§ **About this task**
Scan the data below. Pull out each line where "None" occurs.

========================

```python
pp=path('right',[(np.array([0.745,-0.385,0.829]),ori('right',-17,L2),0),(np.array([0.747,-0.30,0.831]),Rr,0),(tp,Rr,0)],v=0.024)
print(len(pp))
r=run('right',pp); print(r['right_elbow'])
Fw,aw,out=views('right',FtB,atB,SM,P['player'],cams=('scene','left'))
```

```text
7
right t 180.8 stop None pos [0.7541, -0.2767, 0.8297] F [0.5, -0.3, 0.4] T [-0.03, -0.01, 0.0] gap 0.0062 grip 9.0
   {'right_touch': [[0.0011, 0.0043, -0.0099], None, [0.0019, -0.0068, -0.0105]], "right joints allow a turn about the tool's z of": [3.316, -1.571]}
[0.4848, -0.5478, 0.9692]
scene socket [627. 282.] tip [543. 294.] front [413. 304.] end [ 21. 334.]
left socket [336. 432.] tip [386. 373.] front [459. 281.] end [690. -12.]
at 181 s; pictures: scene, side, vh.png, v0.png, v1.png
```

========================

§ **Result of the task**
right t 180.8 stop None pos [0.7541, -0.2767, 0.8297] F [0.5, -0.3, 0.4] T [-0.03, -0.01, 0.0] gap 0.0062 grip 9.0
   {'right_touch': [[0.0011, 0.0043, -0.0099], None, [0.0019, -0.0068, -0.0105]], "right joints allow a turn about the tool's z of": [3.316, -1.571]}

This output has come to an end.